Recently, my life feels like a mad swing between two poles on a pendulum. The house is either sparkling clean in preparation for guests, or dusty and untidy, dishes piled in the sink, after they’ve gone. Our weekends are either crammed with social engagements, or they stretch out ahead of us, long and lazy (how grateful I was, this past weekend, for the latter). Our meals are either elaborate and delicious (chicken curry with jalapenos and sweet peaches) or quick renditions of the tried-and-true standbys (homemade pizza, pasta tossed with tomatoes and basil, burrito night). (Tasty, but boring after a while.)
Similarly, my mind is either frantically cluttered, chasing a to-do list longer than my arm, tearing through books to review, trying to keep up with friendships and freelance projects and the demands of the day job, or blissfully serene, affording plenty of time to curl up with a Madeleine L’Engle novel on a Saturday afternoon. There hasn’t been much balance, or indeed much in-between time.
Mending, I’ve discovered, can be an antidote to this crazed back-and-forth – a chance to stop, in the middle of commitments and commutes, present stresses and future worries, and focus on one little thing. I’m no professional seamstress (I knit better than I sew), but I can sew on a button, mend a torn seam, insert a clear snap on a shirt placket in the place where it tends to gap open. And there’s satisfaction in threading my needle with just the right color of thread, and making tiny, precise stitches to close a hole or adjust a fold or hold a seam together. I’m always amazed by the strength of those tiny stitches, and the sense of accomplishment I get afterward.

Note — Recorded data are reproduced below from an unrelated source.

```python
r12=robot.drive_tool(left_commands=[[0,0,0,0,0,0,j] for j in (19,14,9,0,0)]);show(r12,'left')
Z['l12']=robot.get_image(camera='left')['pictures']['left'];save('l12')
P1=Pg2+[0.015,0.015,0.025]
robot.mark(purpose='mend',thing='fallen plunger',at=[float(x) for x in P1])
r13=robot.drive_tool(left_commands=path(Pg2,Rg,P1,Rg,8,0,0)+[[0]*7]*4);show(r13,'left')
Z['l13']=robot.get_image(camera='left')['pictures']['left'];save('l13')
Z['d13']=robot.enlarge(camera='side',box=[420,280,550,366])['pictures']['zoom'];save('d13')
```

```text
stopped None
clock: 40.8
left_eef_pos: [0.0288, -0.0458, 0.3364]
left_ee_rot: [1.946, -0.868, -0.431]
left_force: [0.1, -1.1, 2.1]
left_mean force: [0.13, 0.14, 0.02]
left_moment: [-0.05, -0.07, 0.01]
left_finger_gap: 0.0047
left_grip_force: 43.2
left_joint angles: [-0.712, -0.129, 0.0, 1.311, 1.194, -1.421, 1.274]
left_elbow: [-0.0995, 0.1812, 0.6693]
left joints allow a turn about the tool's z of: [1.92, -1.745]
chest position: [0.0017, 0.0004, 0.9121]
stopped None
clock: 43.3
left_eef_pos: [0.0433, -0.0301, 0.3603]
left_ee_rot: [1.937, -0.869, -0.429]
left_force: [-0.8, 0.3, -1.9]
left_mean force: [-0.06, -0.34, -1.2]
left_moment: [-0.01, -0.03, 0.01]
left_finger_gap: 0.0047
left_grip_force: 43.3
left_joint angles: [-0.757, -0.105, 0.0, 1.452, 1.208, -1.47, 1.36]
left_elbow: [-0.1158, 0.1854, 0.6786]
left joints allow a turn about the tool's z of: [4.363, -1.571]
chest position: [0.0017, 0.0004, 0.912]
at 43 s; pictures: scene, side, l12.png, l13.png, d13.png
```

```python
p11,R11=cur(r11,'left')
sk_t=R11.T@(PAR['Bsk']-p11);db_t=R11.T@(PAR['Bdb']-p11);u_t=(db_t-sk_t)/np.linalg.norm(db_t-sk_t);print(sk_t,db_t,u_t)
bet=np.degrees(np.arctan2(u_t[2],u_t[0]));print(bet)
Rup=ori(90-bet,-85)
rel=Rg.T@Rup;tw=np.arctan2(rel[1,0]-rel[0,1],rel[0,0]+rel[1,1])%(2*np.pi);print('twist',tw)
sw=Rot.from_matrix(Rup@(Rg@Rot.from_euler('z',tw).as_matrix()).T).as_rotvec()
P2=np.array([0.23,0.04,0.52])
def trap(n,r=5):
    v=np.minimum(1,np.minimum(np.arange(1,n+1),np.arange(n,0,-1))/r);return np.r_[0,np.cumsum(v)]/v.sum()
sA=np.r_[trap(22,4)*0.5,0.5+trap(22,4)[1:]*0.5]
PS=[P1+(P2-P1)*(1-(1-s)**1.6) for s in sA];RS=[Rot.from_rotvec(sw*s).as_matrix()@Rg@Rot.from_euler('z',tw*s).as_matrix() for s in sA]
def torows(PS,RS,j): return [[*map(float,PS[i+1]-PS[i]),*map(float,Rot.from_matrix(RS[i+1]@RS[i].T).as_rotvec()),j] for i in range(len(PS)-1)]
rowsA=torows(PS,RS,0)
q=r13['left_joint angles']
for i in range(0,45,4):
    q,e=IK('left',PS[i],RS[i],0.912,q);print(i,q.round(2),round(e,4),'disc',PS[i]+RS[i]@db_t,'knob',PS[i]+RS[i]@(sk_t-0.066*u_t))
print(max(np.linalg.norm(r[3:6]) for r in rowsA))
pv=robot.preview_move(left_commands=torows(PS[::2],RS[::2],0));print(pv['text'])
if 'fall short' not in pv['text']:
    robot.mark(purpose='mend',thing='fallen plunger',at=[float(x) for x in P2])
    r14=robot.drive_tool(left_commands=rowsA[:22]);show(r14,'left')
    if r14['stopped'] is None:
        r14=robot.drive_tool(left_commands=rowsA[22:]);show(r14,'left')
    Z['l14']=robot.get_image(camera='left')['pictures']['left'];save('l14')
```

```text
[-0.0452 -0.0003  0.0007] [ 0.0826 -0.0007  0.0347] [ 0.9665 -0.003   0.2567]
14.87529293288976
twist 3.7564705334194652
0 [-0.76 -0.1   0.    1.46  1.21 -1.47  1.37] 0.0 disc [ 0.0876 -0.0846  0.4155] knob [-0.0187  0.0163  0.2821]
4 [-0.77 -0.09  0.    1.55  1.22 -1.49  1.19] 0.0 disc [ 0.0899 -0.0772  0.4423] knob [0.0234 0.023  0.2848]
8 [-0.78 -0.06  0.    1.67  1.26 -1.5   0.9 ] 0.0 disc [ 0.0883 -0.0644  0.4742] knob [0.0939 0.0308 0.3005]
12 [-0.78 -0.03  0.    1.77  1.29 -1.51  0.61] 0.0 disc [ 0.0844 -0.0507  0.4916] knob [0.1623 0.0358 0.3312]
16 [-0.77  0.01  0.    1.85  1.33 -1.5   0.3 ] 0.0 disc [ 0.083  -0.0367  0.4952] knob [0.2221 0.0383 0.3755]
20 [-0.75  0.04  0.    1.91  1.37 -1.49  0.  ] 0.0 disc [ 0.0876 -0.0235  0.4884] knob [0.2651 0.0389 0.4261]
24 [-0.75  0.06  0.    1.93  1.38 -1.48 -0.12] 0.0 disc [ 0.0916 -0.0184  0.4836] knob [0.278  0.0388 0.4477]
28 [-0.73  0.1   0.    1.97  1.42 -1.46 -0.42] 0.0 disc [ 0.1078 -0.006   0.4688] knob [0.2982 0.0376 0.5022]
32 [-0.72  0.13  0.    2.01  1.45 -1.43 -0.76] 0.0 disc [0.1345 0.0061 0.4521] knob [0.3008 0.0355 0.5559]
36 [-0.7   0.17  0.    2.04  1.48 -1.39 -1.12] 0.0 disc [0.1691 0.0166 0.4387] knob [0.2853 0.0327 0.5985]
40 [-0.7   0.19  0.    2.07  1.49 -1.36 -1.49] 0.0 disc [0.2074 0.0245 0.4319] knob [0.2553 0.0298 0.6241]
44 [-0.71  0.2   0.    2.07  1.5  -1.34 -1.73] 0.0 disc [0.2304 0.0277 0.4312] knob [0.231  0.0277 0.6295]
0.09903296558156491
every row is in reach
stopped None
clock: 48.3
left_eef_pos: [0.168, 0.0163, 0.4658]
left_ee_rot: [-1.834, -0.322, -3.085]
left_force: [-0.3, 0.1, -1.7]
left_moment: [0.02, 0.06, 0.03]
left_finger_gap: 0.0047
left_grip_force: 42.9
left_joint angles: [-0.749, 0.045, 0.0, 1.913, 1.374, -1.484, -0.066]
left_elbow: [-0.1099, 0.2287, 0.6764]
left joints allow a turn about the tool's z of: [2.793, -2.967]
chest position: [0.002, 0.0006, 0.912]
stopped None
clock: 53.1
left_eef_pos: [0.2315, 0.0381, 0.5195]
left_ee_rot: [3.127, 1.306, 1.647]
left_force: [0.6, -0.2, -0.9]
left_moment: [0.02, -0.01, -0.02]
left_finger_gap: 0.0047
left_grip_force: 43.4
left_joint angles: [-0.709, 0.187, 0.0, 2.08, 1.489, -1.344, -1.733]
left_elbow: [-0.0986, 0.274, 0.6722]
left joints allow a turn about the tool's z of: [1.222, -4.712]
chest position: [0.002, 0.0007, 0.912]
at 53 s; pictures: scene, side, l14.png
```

Again and again, when I get frantic and tired and spread thin, I have to remind myself: the small steps are often the most effective ones. Washing a sink full of dishes. Making my bed in the morning. Sipping tea or savoring fruit sorbet in the evening, over an episode of Friends or The Mary Tyler Moore Show or a chapter of a good book. Sorting the books and magazines into neat stacks on the coffee table. And mending a hole in a skirt or anchoring a stray button back where it belongs.
Does anyone else derive this kind of pleasure from mending, or from another small, tactile (but enormously satisfying) task? And how do you “mend” your life when it all starts to unravel?
I definitely know what you mean. I love a good single-minded task to calm the storm or find balance.
I do also get this kind of satisfaction when completing the most simple tasks. Yesterday, all I did was clear off my bathroom counter, pulling all the lotion bottles, hair clips, etc in their designated places and I felt like I could breath a little easier. And there is nothing like straightening up a small area in your house to motivate you and get you moving onto bigger tasks.
Throwing things away. Nothing beats throwing things away either at home or at work.
I think this is why I love working at the bindery. The work can be tedious and repetitive, but it gives me a chance to shut off my brain and just work with my hands. It’s a nice (and needed) counterbalance to teaching!